Florence Aubenas part à Caen en 2009 et s’inscrit au chômage avec seulement un bac sur son CV et de longues années d’inactivité due à son statut de femme au foyer. A Pôle Emploi, on lui propose de devenir agent de propreté dans des entreprises. Elle fait alors l’expérience du monde de la précarité où « on travaille tout le temps sans avoir de travail, on gagne de l’argent sans vraiment gagner notre vie. »
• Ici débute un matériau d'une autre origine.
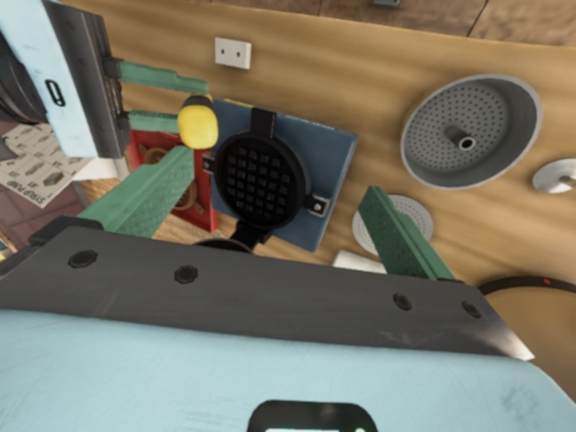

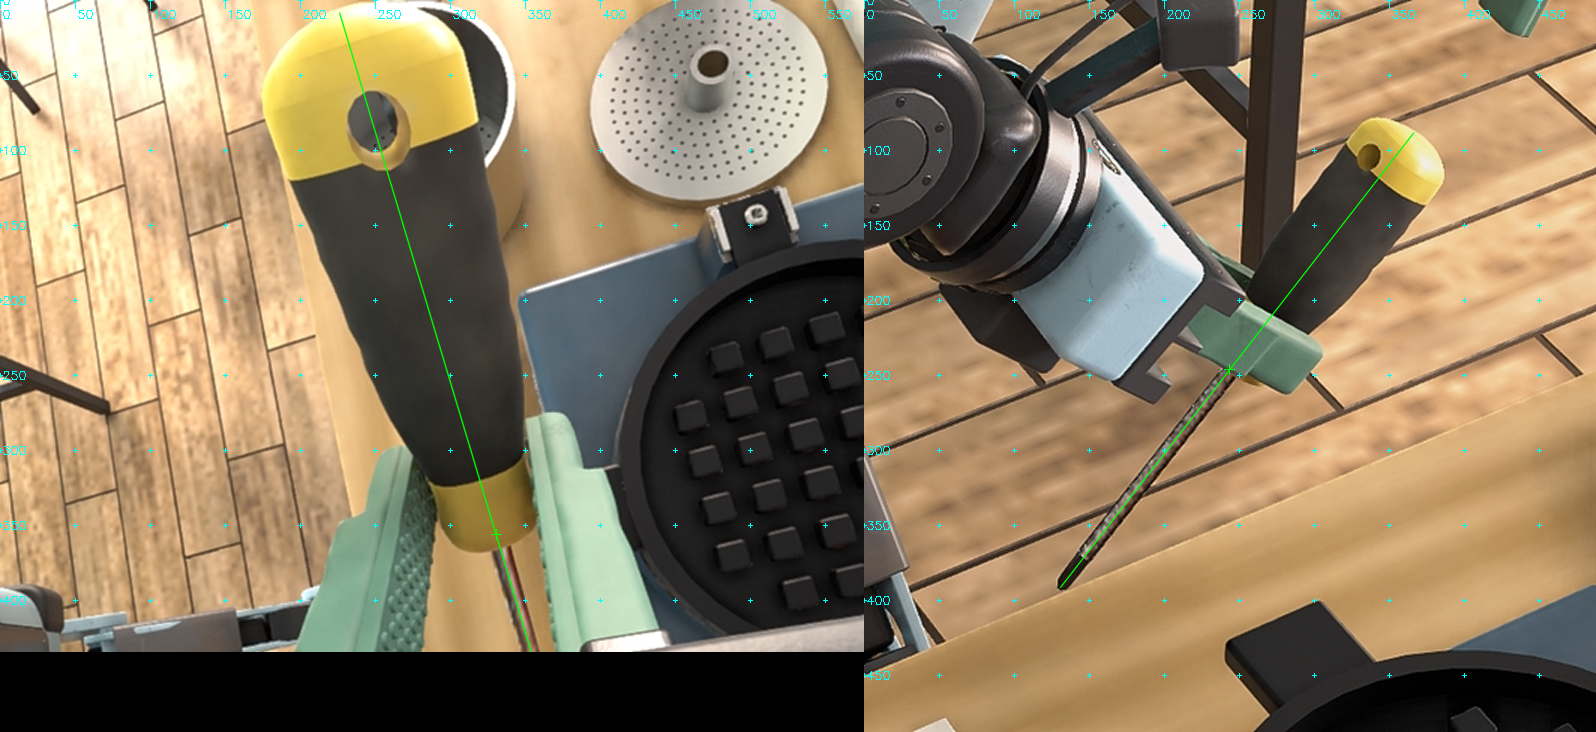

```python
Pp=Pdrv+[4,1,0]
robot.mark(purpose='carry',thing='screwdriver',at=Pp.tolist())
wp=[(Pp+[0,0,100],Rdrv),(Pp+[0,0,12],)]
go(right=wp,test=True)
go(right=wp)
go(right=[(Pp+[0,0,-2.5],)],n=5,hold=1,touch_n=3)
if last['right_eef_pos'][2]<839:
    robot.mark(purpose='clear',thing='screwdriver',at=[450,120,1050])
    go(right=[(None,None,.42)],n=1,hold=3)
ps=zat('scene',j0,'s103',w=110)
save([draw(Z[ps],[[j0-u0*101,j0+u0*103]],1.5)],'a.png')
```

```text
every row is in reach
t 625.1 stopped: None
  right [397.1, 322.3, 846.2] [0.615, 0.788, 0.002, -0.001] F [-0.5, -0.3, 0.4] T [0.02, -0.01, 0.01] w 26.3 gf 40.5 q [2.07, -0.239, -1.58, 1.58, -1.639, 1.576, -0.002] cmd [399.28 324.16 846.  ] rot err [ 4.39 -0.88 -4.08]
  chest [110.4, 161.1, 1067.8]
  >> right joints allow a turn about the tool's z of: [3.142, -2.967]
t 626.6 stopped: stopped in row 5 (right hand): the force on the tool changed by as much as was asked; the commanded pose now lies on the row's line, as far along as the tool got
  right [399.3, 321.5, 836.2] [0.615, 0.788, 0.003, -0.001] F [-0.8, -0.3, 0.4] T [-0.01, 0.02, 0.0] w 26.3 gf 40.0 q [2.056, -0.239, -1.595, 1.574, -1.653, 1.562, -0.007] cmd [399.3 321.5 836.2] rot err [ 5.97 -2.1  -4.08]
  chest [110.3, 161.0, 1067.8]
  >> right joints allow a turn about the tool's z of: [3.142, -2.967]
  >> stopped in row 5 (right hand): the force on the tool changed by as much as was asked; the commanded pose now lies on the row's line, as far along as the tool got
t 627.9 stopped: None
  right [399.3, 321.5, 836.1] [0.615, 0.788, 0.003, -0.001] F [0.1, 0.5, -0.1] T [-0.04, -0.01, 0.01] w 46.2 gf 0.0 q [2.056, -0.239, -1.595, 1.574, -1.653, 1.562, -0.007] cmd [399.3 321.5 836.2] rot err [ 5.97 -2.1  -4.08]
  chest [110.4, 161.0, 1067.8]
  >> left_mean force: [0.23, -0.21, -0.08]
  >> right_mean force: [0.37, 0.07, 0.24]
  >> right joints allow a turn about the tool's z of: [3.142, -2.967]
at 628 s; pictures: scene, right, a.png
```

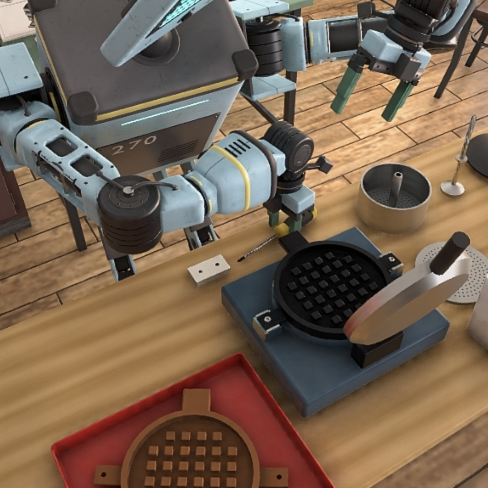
Ce livre est bouleversant parce qu’il nous plonge au cœur d’un monde inconnu pour la plupart d’entre nous, un monde où les valeurs ne sont plus les mêmes ou la misère n’est jamais loin de l’extrême pauvreté de ces travailleurs qui peinent à gagner 800€ par mois.

Une des femmes raconte qu’elle ne va pas chez le dentiste car c’est trop cher et qu’il est très difficile d’obtenir un rendez-vous lorsqu’on est titulaire de la CMU. Alors la jeune femme préfère laisser pourrir toutes ses dents jusqu’à ce qu’on les lui arrache toutes à l’hôpital et qu’on lui donne un dentier.

Dans ce monde-là, non seulement les employés fournissent un travail très dur physiquement mais en plus ils sont obligés de subir le mépris de leur employeur, je dirais même la férocité de ceux qui ont le pouvoir de donner quelques heures par ci, par là. Pour pouvoir gagner leur vie, les agents de propreté, en majorité des femmes, sont obligés de cumuler des contrats pour quelques heures et courent d’un poste à l’autre de 5 heures du matin à 22h00 le soir. Le statut d’ouvrier paraît alors le plus enviable parce qu’il assure des horaires de travail compatibles avec une vie de famille. Mais quid des entreprises ? Il n’y en a plus, raconte Florence Aubenas, les usines ont fermé, la France se désindustrialise, les entreprises délocalisent et les ouvriers se retrouvent au chômage sans espoir souvent de retrouver un autre emploi.

Les seules opportunités sont liées au nettoyage et à l’entretien. Et ces femmes sont non seulement mal payées mais exploitées puisqu’on leur demande souvent d’assurer des « missions » en des temps impossibles à tenir. Alors elles font des heures supplémentaires non payées pour ne pas perdre leur emploi.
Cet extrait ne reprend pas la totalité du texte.